National Center of Competence in Research – The Migration-Mobility Nexus
Tania Zittoun and Janine Dahinden
Small Localities at the Peripheries of Europe: Transnational Mobilities, Diversification and Multi-Scalar Place-Making
Project Summary
Moving beyond a focus on urban centers, in this project we look at how diverse forms of mobility generate social diversity, and how, in turn, these participate in social transformation. We study these questions at the scale of small localities – villages, conglomerations of villages, or valleys – on the outskirts of Europe, including their entire population (mobile as well as non-mobile). We investigate all forms of mobilities coexisting in one small locality (internal out- and immigration, tourism, old-age-retired expats, sedentary and commuters, international migrants, mobile business people, refugees).
We examine how these types of dynamics – transnational, in terms of boundary work, and in terms of individual live trajectories – enable, constrain, guide, or open new possibilities for each other. We develop an integrative theoretical model to understand new facets of the Migration-Mobility Nexus and current globalizing forces. To develop a comparative analysis, we conduct three case studies in Switzerland, Malta, and Denmark.
Circumstances shape im/mobilities: being at ‘periphery of the periphery’ impacts the relations between localities, imaginations and boundaries, and informs the constellations of im/mobilities present in the localities examined.

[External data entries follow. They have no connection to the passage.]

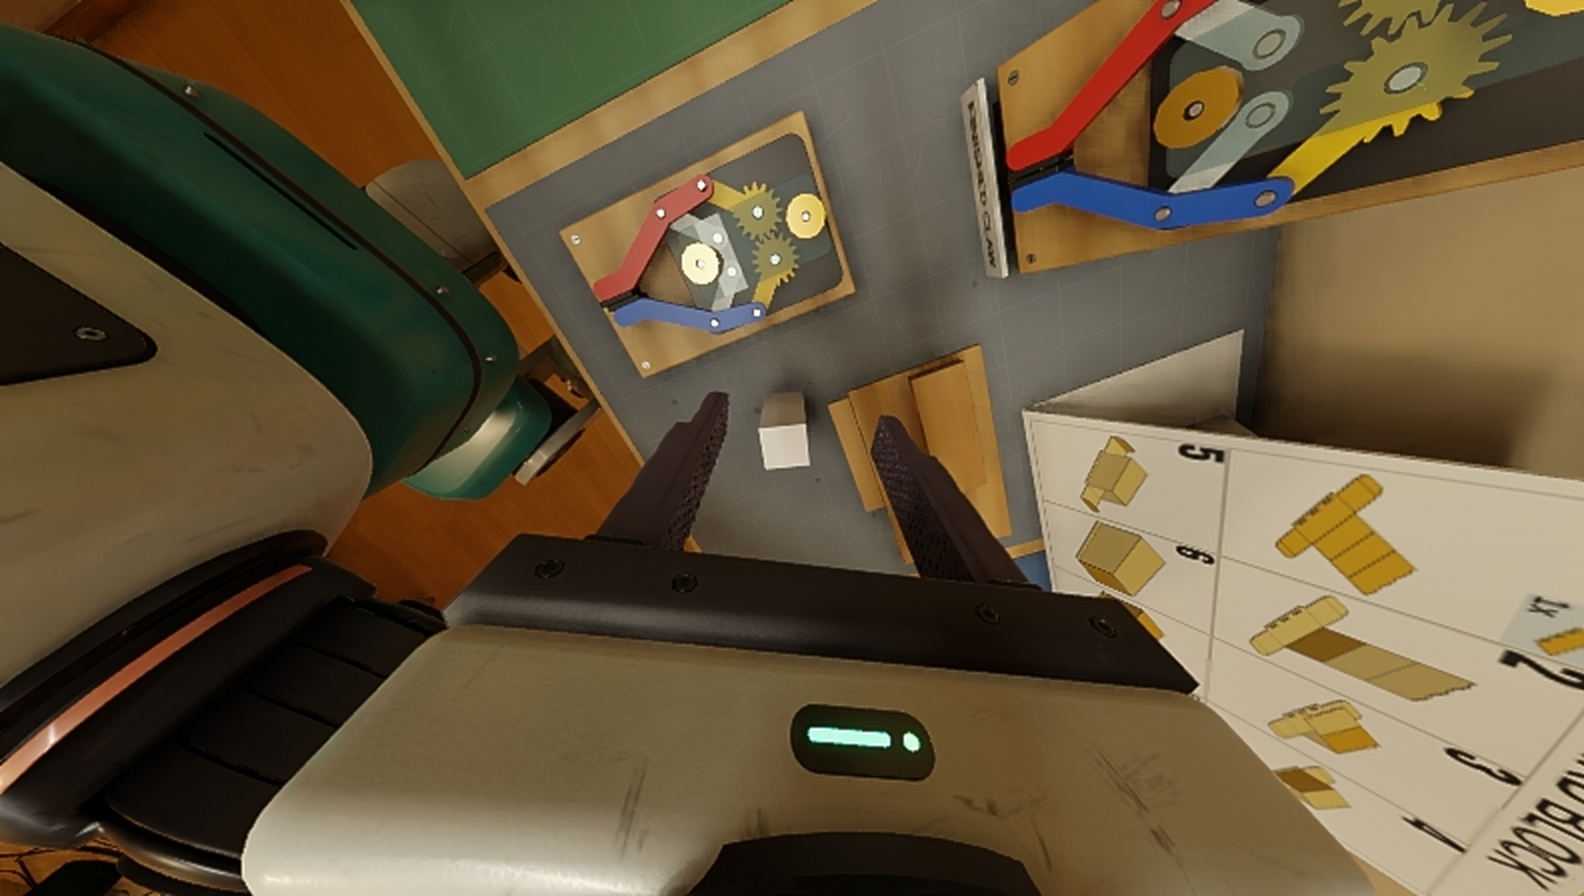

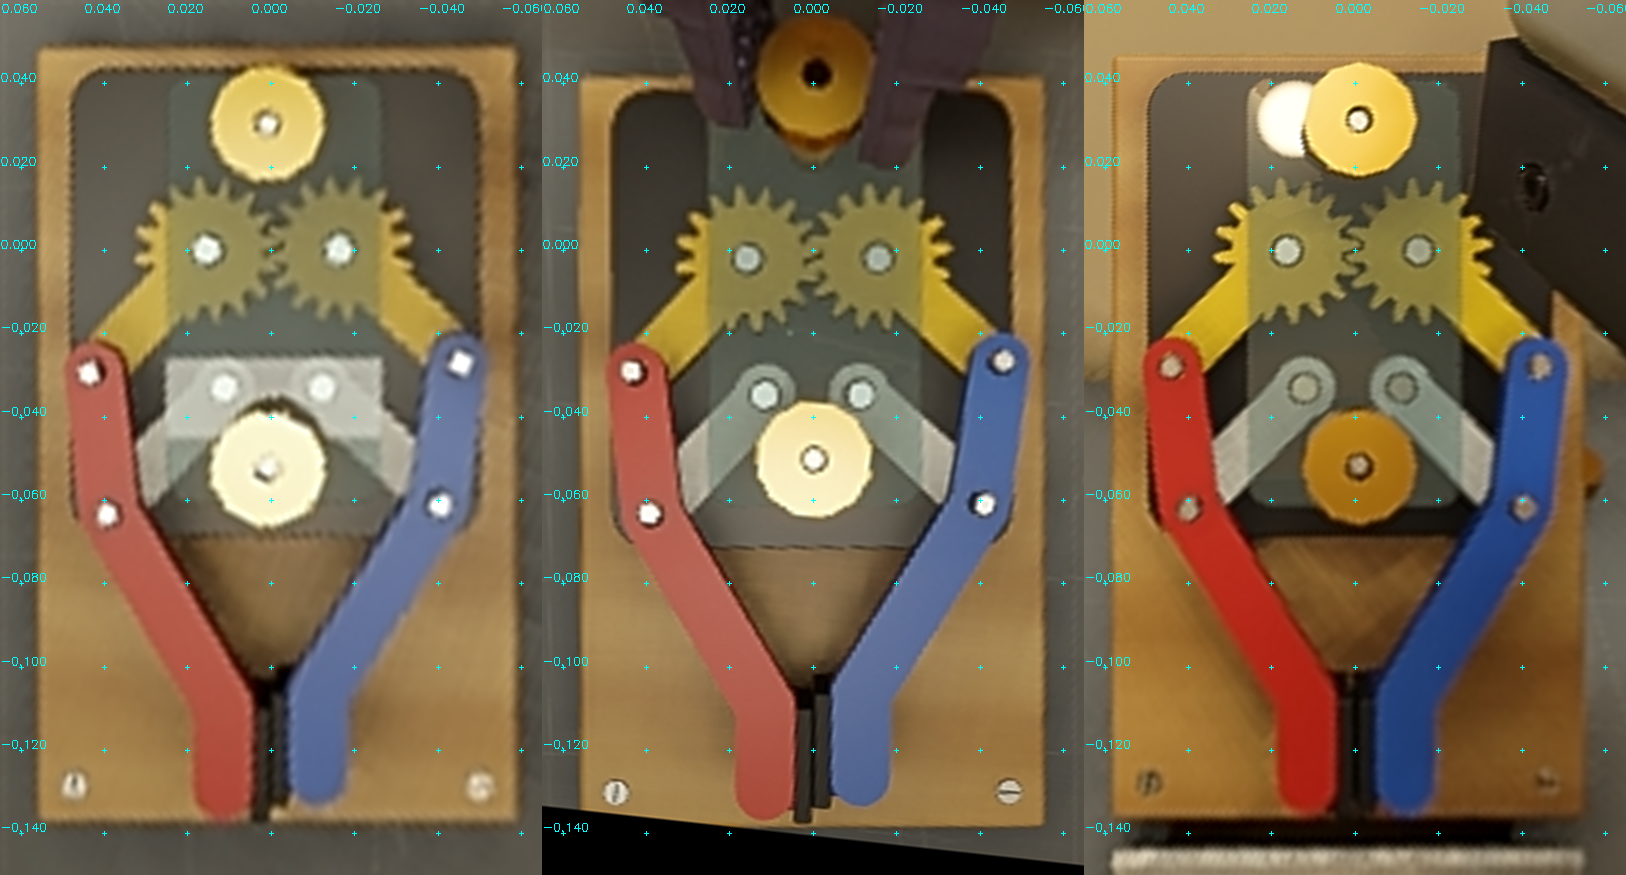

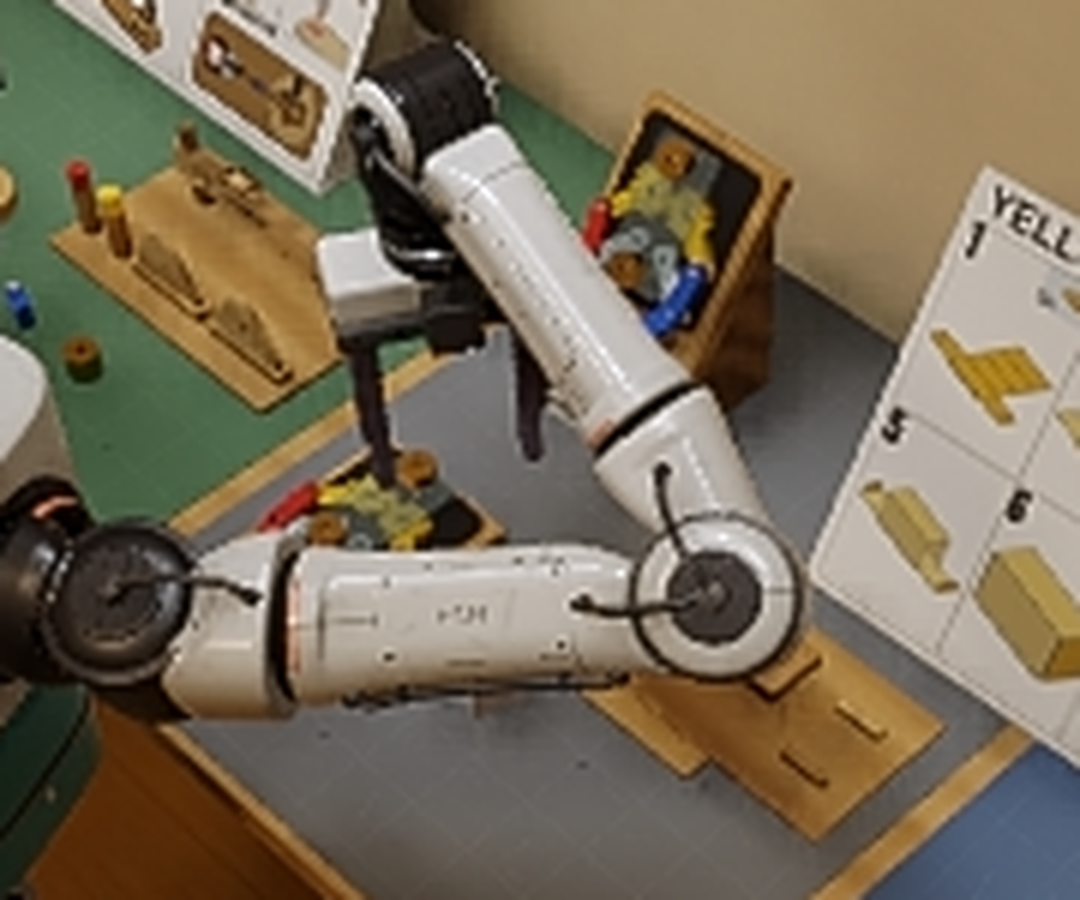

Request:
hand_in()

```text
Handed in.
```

Exploring how diverse im/mobilities become entangled, localized, and attain meaning in localities – without recursing to given categories – can be achieved through abductively defining the ‘where’ and the ‘who’.
Socio-economic marginalization in the Val-de-Travers produces an ‘imagined community of fate’, which unfolds at the interface between im/mobility and locality; the most important categories and markers are socio-economic rather than ethno-national.
Some cross-border mobilities are perceived as damaging to the social and economic well-being by some borderlanders; this produces (im)moral mobilities – immoralized individuals who are stigmatized, as well as moralized persons who feel they belong to a collective.